From Research to Commercial Graphene Electronics
Graphene – Then, Now and in the Future

By Ellie Galanis, product owner for the GHS Series of graphene Hall sensors, Paragraf.

graphene testing

(Image: CERN – showing Paragraf and CERN scientists setting up the graphene Hall sensor for performance evaluation at CERN Magnetic Measurement laboratory in February 2020)

From the outset, it was an ambitious partnership. How could a technology company in the UK help the world’s most famous particle accelerator to improve the accuracy of magnetic measurement using a new device that was not even commercially available?

Yet that was the starting point for an exciting collaborative project between our company Paragraf, a spin-out from the University of Cambridge, and CERN, the European Organization for Nuclear Research. Since then, the partnership has resulted in some highly encouraging findings that could have a profound effect on the way that magnetic measurements in particle accelerators are conducted.

So, how did we go about helping CERN address critical challenges in mapping magnetic fields, namely: producing accurate measurements of local field distributions in accelerator magnets, while eliminating artefacts and reducing uncertainties stemming from conventional sensors?

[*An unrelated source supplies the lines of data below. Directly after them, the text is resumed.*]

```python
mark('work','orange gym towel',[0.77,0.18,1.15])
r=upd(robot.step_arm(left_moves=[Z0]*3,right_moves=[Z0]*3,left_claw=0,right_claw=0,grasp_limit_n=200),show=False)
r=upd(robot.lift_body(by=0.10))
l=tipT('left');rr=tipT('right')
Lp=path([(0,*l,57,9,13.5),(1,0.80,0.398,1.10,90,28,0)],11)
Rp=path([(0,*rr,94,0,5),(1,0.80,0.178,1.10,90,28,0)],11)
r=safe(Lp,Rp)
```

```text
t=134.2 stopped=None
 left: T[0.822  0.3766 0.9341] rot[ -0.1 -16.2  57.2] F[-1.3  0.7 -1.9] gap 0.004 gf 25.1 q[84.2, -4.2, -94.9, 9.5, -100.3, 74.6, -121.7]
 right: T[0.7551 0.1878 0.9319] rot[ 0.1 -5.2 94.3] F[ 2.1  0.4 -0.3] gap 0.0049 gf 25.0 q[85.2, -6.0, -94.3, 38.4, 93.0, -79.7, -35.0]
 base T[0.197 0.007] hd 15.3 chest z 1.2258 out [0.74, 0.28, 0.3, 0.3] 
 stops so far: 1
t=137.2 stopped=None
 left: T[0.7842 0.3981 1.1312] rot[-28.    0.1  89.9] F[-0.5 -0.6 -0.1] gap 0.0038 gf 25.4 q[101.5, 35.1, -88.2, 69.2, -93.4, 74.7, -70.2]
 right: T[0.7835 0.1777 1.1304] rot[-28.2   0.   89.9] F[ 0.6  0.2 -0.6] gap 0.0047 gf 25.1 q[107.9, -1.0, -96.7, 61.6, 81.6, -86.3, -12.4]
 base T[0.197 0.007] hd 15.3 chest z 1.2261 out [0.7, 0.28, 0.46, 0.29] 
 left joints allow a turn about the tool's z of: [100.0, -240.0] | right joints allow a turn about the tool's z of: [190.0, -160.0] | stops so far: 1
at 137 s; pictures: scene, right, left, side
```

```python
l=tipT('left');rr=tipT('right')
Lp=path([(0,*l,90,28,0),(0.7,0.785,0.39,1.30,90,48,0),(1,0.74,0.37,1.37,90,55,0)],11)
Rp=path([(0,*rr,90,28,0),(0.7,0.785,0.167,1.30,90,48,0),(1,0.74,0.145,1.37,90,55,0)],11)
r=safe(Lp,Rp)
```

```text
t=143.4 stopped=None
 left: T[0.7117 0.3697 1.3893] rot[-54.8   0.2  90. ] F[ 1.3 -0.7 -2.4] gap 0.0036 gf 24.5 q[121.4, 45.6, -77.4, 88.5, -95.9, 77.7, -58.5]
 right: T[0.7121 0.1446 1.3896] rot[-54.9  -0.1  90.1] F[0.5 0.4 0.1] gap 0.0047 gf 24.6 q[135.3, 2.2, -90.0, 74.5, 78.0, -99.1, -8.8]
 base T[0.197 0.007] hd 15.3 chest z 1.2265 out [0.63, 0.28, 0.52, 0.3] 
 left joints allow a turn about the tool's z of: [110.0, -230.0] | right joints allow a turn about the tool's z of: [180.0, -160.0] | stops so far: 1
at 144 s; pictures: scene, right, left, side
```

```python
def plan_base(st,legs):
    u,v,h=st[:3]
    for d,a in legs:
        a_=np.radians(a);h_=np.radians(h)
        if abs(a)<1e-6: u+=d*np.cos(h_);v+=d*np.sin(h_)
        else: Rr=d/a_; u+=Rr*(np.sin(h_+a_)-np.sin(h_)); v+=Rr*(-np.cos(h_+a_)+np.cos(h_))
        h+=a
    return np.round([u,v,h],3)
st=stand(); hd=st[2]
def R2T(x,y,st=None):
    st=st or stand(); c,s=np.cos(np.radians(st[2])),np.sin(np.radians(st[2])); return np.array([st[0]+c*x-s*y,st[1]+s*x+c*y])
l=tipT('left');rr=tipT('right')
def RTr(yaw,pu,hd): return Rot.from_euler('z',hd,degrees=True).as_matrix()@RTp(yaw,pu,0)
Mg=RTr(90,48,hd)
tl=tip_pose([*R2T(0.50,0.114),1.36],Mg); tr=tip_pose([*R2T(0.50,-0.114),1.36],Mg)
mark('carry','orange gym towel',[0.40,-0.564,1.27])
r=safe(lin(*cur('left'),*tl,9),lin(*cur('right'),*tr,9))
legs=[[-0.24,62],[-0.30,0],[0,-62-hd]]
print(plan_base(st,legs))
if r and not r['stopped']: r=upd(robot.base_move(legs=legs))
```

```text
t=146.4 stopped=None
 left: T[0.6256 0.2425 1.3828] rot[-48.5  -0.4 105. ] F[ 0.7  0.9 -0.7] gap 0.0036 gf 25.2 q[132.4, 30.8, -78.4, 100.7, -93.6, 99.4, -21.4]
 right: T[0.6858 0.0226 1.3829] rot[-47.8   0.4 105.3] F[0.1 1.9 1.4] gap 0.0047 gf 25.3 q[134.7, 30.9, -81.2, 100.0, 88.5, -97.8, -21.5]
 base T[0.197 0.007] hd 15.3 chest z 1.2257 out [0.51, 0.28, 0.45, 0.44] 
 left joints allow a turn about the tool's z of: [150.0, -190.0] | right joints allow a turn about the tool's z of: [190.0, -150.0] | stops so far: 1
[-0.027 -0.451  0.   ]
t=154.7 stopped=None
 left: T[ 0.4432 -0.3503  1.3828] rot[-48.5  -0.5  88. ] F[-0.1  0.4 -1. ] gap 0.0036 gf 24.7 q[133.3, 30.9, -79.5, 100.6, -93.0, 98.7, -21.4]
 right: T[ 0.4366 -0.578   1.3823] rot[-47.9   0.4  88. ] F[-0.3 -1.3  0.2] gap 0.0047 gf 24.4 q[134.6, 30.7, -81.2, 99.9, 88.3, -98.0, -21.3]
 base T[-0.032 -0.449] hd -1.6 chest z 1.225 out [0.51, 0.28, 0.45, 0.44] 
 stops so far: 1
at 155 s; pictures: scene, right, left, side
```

The answer comes from looking at the shortcomings of the existing technology. Particle accelerators require large numbers of normal and superconducting magnets, and so high-precision and reliable magnetic measurements are critical for day-to-day operations. One of the tools available to accelerator scientists for local field mapping is the Hall probe, which outputs a voltage proportional to the strength of the field components which are perpendicular to the plane of the sensor.

However, there is a well-known problem here. Existing Hall effect sensors all exhibit planar Hall effects where field components which are not perpendicular to the sensing plane produce false signals. This is because the sensing layer is effectively three-dimensional, with some amount of depth; hence in-plane field components also end up affecting the voltage output. These false signals, together with the non-linear response to the field strength, increase the measurement uncertainty and thus limit the application of Hall sensors. Separating the true signals from the systematic errors is a complicated and time-consuming process.

That is where Paragraf comes into equation. Over the past several years, our team of scientists and engineers have been developing a Hall effect sensor which has an active sensing component made of atomically thin graphene, which is two-dimensional. This composition means that the device only senses magnetic fields along one direction; giving a negligible planar Hall effect. This characteristic – unique to our design – enables the true perpendicular magnetic field value to be obtained, allowing for higher precision mapping of the local magnetic field.

CERN spotted the potential of graphene-based Hall probes for magnetic measurements, and over the course of the past year has been performing calibrated field measurements in its state-of-the-art reference magnets. The results have been very promising so far, we are delighted to say, with the tests proving that the sensor has no planar effect.

More in-depth evaluation is now planned, with the eventual aim of using the sensors to build a novel mapping system for magnetic fields by mounting a stack of sensors on a rotating shaft. The compelling advantage would be measurements of the harmonic content of the magnetic field in accelerator magnets almost point-like along the magnet axis – a genuinely innovative advance. The GHS has enabled more direct, more accurate and yet far simpler and faster measurements than ever before.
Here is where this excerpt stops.